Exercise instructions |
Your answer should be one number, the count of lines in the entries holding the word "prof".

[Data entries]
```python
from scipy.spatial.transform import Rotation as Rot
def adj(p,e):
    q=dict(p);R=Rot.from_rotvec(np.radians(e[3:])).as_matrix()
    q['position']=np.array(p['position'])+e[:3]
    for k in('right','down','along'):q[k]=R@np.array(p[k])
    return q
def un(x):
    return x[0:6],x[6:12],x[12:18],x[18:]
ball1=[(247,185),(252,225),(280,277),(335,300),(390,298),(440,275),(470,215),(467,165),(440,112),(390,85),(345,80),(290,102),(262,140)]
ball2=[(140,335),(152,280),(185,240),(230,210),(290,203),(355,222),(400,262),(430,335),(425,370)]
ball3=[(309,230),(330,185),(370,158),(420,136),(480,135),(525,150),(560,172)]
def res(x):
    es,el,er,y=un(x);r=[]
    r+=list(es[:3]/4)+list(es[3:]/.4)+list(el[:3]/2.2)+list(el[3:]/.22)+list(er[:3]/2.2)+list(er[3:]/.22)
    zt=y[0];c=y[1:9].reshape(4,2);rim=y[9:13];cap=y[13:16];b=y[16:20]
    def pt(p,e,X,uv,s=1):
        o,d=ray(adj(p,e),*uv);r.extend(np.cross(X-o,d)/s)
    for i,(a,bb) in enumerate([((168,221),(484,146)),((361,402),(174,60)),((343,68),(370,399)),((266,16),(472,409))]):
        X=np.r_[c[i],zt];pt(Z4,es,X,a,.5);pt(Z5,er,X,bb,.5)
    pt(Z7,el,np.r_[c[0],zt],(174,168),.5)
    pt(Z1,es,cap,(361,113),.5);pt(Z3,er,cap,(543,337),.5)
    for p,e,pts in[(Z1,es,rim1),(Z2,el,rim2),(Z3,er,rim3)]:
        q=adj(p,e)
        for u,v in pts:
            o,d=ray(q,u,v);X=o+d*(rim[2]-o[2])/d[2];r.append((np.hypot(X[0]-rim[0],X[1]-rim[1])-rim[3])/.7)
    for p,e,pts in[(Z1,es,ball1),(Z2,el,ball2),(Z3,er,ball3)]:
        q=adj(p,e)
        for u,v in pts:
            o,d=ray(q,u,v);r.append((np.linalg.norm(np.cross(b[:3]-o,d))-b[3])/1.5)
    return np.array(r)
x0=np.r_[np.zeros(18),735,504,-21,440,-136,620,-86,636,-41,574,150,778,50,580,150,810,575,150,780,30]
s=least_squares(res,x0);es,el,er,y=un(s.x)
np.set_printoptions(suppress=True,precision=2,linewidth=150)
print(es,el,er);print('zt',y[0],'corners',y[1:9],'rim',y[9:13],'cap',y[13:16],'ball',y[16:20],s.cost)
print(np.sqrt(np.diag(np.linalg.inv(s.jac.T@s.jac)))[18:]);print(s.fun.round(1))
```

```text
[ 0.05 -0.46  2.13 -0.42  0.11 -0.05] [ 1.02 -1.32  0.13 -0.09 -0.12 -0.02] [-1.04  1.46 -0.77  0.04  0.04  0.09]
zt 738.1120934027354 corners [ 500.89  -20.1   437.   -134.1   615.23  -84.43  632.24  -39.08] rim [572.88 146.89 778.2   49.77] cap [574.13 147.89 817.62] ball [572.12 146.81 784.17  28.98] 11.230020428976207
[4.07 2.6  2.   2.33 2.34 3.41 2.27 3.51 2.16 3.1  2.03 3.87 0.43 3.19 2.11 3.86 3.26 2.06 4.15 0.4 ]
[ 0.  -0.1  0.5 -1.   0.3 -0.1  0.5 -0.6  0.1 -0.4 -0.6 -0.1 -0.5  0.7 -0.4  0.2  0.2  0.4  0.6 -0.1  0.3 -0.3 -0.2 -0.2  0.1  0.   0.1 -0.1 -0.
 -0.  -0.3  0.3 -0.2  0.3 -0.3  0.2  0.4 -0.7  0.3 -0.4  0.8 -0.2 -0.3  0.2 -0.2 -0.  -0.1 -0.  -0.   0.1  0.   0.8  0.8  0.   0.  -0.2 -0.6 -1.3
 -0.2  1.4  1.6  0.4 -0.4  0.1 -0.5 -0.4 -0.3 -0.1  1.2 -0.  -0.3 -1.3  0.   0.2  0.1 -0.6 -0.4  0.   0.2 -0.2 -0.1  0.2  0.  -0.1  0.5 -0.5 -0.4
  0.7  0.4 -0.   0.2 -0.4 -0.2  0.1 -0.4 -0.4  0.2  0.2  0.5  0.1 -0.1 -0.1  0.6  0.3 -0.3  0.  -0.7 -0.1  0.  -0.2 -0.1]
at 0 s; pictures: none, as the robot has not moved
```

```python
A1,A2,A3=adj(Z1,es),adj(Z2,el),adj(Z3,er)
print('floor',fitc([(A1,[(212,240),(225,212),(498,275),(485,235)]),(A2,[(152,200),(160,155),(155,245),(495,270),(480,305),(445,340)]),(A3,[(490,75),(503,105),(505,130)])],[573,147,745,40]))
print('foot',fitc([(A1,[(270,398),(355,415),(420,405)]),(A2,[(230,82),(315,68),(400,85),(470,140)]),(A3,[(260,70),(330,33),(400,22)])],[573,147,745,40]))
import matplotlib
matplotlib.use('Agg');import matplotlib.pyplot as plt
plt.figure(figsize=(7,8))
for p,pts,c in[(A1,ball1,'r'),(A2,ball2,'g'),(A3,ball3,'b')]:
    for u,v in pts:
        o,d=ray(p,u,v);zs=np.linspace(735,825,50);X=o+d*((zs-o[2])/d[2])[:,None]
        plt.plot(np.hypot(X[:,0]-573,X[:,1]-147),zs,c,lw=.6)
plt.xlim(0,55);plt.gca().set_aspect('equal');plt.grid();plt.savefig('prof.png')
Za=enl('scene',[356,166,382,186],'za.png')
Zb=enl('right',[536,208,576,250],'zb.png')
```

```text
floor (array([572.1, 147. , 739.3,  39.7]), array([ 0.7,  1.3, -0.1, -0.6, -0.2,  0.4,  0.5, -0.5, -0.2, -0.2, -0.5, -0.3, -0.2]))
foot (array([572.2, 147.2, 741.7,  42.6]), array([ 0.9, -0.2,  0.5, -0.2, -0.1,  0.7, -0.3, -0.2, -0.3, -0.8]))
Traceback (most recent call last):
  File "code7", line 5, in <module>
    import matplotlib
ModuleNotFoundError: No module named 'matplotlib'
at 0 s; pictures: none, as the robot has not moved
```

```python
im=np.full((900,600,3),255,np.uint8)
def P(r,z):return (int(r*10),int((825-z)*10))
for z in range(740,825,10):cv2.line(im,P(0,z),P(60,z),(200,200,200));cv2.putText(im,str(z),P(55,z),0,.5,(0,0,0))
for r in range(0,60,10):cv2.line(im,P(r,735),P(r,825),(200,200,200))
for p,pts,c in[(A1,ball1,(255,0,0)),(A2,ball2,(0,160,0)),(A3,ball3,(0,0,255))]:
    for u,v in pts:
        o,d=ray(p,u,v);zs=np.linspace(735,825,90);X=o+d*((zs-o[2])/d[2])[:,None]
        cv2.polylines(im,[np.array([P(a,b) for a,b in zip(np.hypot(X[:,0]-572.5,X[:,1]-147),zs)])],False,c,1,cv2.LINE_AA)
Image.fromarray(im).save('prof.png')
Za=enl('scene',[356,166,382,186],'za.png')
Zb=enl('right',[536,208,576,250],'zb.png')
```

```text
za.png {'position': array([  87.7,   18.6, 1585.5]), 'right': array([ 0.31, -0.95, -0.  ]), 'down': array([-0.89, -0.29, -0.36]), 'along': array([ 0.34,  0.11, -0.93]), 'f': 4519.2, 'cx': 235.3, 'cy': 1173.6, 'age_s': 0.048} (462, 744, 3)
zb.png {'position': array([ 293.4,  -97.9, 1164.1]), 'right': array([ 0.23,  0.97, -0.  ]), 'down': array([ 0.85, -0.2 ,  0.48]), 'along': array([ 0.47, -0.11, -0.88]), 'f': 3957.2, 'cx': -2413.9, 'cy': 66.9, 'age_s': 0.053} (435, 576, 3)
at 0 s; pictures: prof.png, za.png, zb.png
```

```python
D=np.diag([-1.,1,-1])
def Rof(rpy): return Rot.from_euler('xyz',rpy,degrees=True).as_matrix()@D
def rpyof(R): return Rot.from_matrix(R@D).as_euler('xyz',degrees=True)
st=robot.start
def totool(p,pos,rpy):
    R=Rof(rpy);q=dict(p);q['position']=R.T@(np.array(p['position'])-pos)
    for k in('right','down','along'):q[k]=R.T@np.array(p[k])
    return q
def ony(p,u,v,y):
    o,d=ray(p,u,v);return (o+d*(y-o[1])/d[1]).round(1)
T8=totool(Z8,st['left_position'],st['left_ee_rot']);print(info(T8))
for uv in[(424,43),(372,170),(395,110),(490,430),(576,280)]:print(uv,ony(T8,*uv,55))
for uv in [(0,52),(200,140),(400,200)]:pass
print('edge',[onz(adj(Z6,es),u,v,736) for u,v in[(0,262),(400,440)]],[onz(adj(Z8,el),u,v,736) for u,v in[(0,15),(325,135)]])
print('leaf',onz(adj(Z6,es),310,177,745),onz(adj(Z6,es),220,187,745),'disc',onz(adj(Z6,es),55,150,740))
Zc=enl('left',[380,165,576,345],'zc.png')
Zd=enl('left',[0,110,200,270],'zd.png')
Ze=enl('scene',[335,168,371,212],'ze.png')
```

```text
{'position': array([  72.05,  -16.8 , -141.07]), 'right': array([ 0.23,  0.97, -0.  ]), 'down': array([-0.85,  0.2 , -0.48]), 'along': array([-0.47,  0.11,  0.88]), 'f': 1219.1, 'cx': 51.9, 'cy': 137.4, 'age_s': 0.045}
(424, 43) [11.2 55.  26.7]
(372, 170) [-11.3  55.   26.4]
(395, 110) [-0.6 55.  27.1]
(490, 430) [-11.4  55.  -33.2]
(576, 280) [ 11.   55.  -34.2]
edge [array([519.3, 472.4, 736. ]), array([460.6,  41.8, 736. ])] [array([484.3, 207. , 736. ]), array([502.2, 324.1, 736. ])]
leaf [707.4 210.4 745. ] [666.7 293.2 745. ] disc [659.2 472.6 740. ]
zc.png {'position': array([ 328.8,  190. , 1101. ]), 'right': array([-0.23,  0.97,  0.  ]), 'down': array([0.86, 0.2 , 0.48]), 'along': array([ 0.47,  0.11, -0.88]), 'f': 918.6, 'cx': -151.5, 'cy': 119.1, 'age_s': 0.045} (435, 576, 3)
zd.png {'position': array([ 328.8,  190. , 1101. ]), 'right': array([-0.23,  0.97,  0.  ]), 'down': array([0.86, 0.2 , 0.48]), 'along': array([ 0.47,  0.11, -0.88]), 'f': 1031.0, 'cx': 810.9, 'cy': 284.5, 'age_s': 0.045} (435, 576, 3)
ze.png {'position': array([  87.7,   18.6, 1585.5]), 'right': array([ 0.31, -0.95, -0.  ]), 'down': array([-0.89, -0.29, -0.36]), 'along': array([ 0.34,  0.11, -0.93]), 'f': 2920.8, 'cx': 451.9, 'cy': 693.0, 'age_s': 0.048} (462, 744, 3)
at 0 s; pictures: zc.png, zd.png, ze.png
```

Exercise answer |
3